ASA chief executive Gail Schimmel. PIcture: Twitter ASA chief executive Gail Schimmel. PIcture: Twitter
Consumer - The Advertising Standards Authority ruled on anything and everything related to advertising, from the ridiculous to the sublime, from the dreary to the offensive.
There were complaints about salacious billboard adverts for sex shops, “provocative” ads for nappies, humping dogs, dietary snake oils, and Achmed the Dead Terrorist.
But after hundreds of rulings, the industry watchdog, the Advertising Standards Authority (ASA), was shut down in October - a month later it was rebuilt as the Advertising Regulatory Board (ARB).
The ASA, which was mandated to protect consumers, had entrenched itself over its 50 years of operation as the complaints body tasked with keeping members in line, acting independently of the industry to prevent harmful or false advertising.
Its powers were so far-reaching that it not only had the ability to rule against members - it could act against non-members too by wielding influence over the industry, especially broadcasters.
Many consumers viewed the ASA with reverence, as the one body willing - and able - to take on the big guys.
But by 2015, it became evident though that the ASA was in deep financial trouble, compounded by ceaseless litigation.
Last month, it was placed into liquidation after Sars rejected an ASA offer to its creditors.
The decision, described as “peculiar” at the time by ASA chief executive Gail Schimmel, was devastating.
The body was ordered to cease trading immediately.
Schimmel, who was hopeful to the bitter end that the body would be able to claw itself out of business rescue, vowed that would not be the end of the industry’s self-regulation.
She promised that ASA members were determined that the end of the ASA would not mean the end of self-regulation of advertising content in the country and that a new advertising regulator would be launched by marketing and advertising industries.
Schimmel said: “Over the last year the ASA has restructured to reduce operating costs, re-established a funding system, increased its output and reduced its turnaround time.”
She said the marketing, advertising and communications industries were committed to self-regulation of commercial speech, “in order to protect consumers from misleading and potentially harmful advertising and will do whatever is necessary to preserve it”.
A month later, the ASA was reborn as the ARB, formed by the marketing and advertising industry.
Schimmel’s optimistic about its rebirth because it allows them to start afresh while benefiting from half a century’s experience.
“We were determined that it wouldn’t take long before we got started again,” she said.
“This gives us a chance of starting on a clean slate. We also don’t have bad relationships and we don’t have pending litigation from historic cases.”

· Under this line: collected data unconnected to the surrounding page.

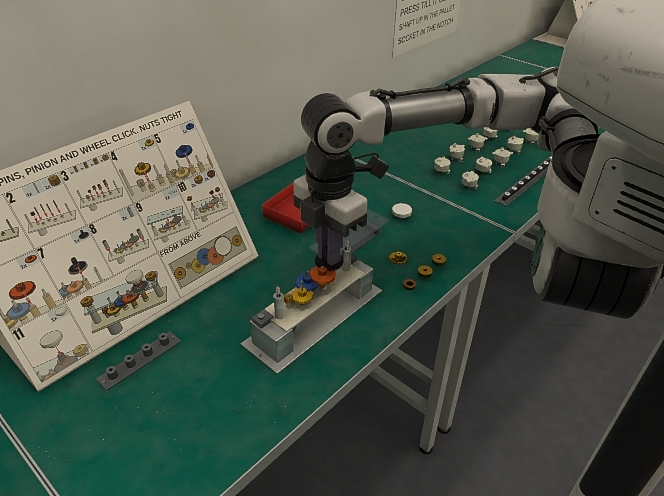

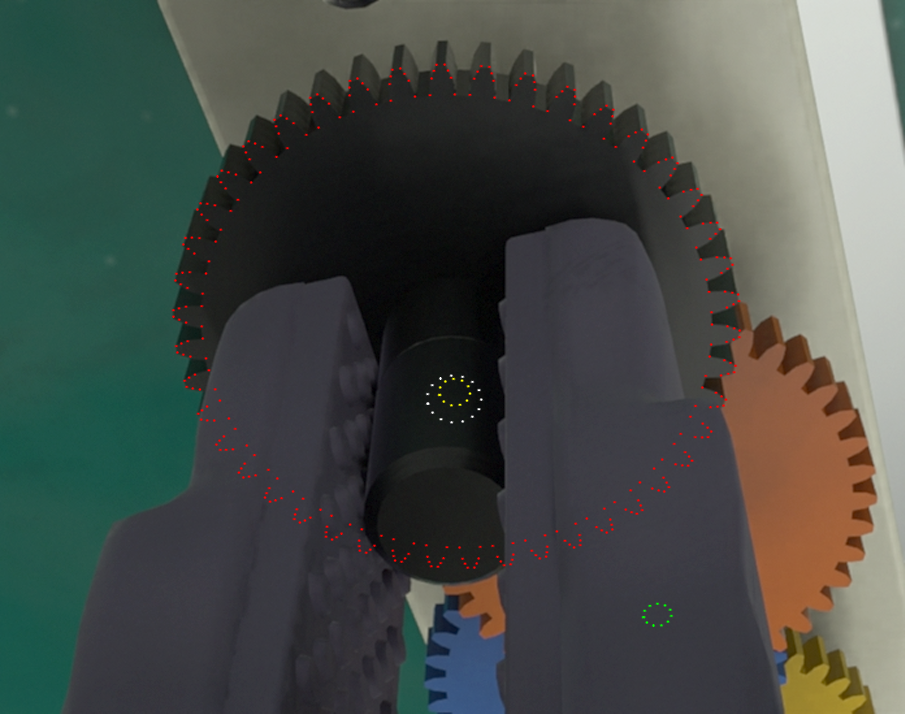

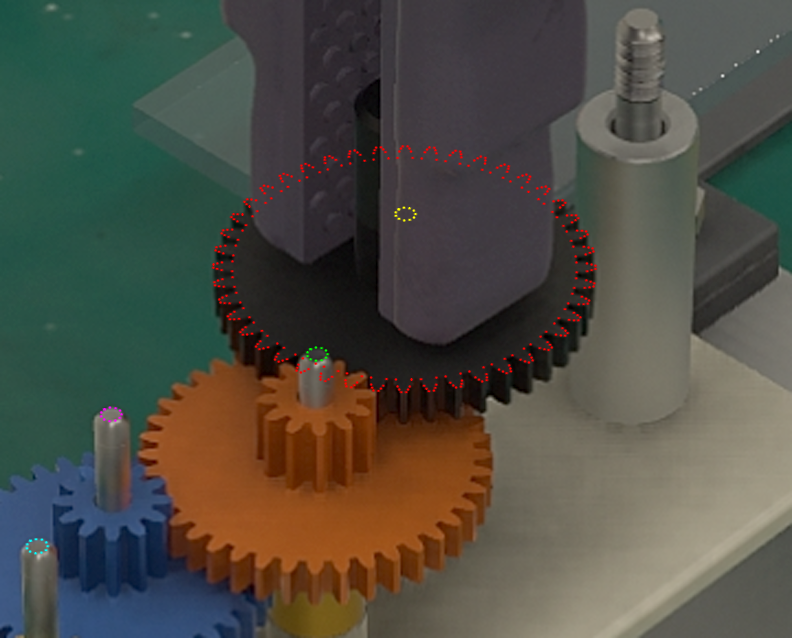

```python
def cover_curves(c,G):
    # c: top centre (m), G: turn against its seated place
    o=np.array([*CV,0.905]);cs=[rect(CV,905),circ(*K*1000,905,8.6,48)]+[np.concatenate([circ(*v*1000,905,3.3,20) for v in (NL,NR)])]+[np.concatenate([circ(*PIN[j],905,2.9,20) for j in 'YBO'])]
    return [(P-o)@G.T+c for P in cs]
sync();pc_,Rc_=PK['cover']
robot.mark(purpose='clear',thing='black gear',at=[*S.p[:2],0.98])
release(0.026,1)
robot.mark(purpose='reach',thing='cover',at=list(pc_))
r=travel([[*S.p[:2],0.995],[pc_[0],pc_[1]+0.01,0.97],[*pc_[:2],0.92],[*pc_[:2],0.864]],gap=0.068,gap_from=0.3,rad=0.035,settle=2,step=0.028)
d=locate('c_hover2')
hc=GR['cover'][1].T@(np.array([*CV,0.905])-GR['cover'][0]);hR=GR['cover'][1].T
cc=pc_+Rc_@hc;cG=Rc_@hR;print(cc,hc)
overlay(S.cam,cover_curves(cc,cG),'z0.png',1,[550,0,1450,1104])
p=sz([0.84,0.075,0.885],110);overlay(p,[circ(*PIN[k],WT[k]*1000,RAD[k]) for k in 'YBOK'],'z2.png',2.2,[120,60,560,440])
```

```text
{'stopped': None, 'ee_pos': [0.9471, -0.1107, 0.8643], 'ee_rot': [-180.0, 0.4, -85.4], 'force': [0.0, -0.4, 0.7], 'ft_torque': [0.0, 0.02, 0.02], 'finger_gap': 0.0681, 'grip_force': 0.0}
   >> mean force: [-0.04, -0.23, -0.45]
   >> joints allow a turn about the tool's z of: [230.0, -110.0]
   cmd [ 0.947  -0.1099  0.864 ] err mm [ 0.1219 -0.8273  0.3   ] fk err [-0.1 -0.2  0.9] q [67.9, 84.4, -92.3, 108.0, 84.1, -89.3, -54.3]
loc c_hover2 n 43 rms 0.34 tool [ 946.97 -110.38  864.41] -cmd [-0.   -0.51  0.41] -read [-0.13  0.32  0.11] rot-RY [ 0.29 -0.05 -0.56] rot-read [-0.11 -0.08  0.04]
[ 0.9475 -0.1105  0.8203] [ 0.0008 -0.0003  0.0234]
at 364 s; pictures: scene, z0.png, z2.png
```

Much of the clout wielded by the ASA was due to its support and recognition from the Interactive Advertising Bureau, the international advertising business organisation that developed industry standards, conducted research and provided legal support for the online advertising industry, Schimmel said. She added that while the electronic communications act bound the broadcasters, the print media worked with the ASA.
“Our strongest tool was the broadcaster - the other relationships were not as formalised. We only needed to go to the media with a complaint about unethical advertisers.”
It’s still early days for the ARB: having “rebranded”, it has to inform the public about its existence. And while the ASA averaged about 100 complaints a week, complaints to the ARB are only starting to trickle in. Schimmel said its biggest challenge was around consumer awareness.
On November 16, the ARB handed down its first ruling.
It wasn’t the sexiest issue, but it attracted much attention on social media because it was the ARB’s first case - and it highlighted the importance of self-regulation.
A consumer, Dave Bennett, had complained about Shoprite Checkers labelling Rama “Original” spread as “margarine” in a catalogue of special deals.
Bennett argued that the product was not margarine as legally defined, because it contained more than 16% water, so it should be described as spread. Checkers investigated the complaint and found the issue applied only to incorrect labels in its KwaZulu-Natal catalogues.
The KZN advertising team was informed about the matter and have given the assurance that they would not use the word “margarine” when describing Rama, which the ARB accepted.
Schimmel said it was a good start: “We got an undertaking from the advertiser and it’s indicative of compliance by marketers.
“In this ruling, it was lovely to see how ethical marketers are happy to make the transition and they see the importance of self-regulation.
“Had we looked at the margarine story, we would have asked ‘are you misleading consumers’ and made a decision on that. We didn’t need to apply the regulations per se - we looked at the code, but the retailer came to the party.”